Wed Jun 7, 2006 12:50 PM BST

(Reuters) - Council of Europe investigator Dick Marty cited 17 
individual cases to back his conclusion that 14 European countries 
colluded in a "global spider's web" of secret CIA prisons and 
transfers of terrorist suspects.

Here are brief details of the cases, as contained in Marty's final 
report published on Wednesday:

-- Khaled el-Masri

A German of Lebanese origin, Masri was arrested in Macedonia at the 
end of 2003. The report backs his account that he was handed over to 
CIA agents, flown to Afghanistan and jailed for months as a terrorist 
suspect before being released without charge in May 2004. He is 
trying, so far without success, to sue the former head of the CIA for 
abduction and torture.

-- The 'Algerian six'

Lakhdar Boumediene, Mohamed Nechle, Hadj Boudella, Belkacem Bensayah, 
Mustafa Ait Idir and Sabre Lahmar, six Bosnians of Algerian origin, 
were arrested in October 2001, suspected of having planned bomb 
attacks on the U.S. and British embassies. Although prosecutors found 
no evidence, the report says they were handed over to the U.S. 
military in Bosnia in January 2002 and flown to the U.S. detention at 
Guantanamo Bay in Cuba, where they remain.

-- Ahmed Agiza and Mohammed Alzery

The two Egyptian men were deported from Sweden in December 2001. The 
report said they were handed over at a Swedish airport to hooded U.S. 
agents who cut off their clothes with scissors, dressed them in 
tracksuits, checked every body aperture, handcuffed them and shackled 
their feet and flew them to Egypt, where there is evidence they were 
later tortured.

-- Abu Omar

The Muslim cleric was abducted in broad daylight in Milan, Italy in 
June 2003 and flown via U.S. airbases in Italy and Germany to Egypt, 
where he was tortured before being released and re-arrested, the 
report says. Italian prosecutors have accused 22 CIA agents of kidnapping him.

-- Bisher Al-Rawi and Jamil El-Banna

Both permanent residents of Britain, they were arrested in Gambia in 
November 2002 on the basis of information supplied by British 
domestic intelligence MI5, the report says. They were questioned by 
CIA and Gambian agents before being flown the next month to 
Afghanistan and later to Guantanamo, where they remain.

-- Maher Arar

A Canadian citizen of Syrian origin, he was arrested during an 
airport stopover in New York in September 2002, interrogated for two 
weeks and then is alleged to have been transported via Washington, 
Rome and Amman to a prison of Syrian military intelligence. He spent 
more than 10 months there, during which he says he was tortured, 
abused and forced to make false confessions.

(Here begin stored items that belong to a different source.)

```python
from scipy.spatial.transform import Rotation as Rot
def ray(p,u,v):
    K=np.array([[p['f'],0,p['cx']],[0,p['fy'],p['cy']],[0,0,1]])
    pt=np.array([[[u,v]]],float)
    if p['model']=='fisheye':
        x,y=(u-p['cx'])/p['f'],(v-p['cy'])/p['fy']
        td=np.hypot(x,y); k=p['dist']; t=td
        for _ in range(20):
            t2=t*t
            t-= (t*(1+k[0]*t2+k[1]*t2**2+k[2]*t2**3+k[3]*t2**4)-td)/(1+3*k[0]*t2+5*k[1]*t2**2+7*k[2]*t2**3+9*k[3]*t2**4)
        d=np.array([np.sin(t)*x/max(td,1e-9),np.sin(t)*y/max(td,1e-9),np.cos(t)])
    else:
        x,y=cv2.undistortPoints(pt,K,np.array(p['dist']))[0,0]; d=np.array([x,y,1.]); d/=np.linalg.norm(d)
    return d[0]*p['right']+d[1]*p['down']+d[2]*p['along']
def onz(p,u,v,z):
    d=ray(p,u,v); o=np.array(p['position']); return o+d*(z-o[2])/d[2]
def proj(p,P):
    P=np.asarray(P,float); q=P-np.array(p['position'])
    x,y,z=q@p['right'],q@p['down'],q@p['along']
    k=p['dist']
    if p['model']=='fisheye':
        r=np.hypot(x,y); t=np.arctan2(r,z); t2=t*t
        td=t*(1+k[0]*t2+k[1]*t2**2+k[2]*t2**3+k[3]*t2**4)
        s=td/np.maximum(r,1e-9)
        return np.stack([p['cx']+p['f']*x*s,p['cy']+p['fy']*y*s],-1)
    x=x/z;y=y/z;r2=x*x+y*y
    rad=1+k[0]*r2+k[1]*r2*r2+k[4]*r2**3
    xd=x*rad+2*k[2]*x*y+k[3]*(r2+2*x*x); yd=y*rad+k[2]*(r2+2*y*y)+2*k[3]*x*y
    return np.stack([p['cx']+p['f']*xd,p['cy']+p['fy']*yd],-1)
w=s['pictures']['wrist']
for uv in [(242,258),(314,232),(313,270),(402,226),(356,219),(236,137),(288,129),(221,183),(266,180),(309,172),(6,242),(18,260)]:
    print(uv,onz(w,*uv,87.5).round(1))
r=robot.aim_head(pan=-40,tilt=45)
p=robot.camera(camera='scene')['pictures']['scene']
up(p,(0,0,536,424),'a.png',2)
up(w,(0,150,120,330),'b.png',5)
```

-- Muhammad Bashmila and Salah Ali Qaru

Arrested in Jordan in 2003, they are alleged to have been held in at 
least four secret U.S. detention centres, probably in three different 
countries. Amnesty International says there is evidence that they and 
a third man, Muhammad al-Assad, were at one time held in a U.S. 
prison in Eastern Europe.

-- Mohammed Zammar

The German-Syrian man, suspected of involvement with the Hamburg cell 
of al Qaeda, was arrested in Morocco in late 2001 and is alleged to 
have been flown to Syria on a CIA-linked aircraft, the report says. 
German security officials have visited him in a Syrian prison.

-- Binyam Mohamed al Habashi

The Ethiopian citizen, resident in Britain since 1994, was arrested 
in Pakistan in April 2002 and interrogated by Pakistani, American and 
British agents before being handed over to the United States, the 
report says. It says he has been held at secret detention facilities 
in Morocco and Afghanistan, and is now in Guantanamo. He says he has 
been severely tortured during his captivity.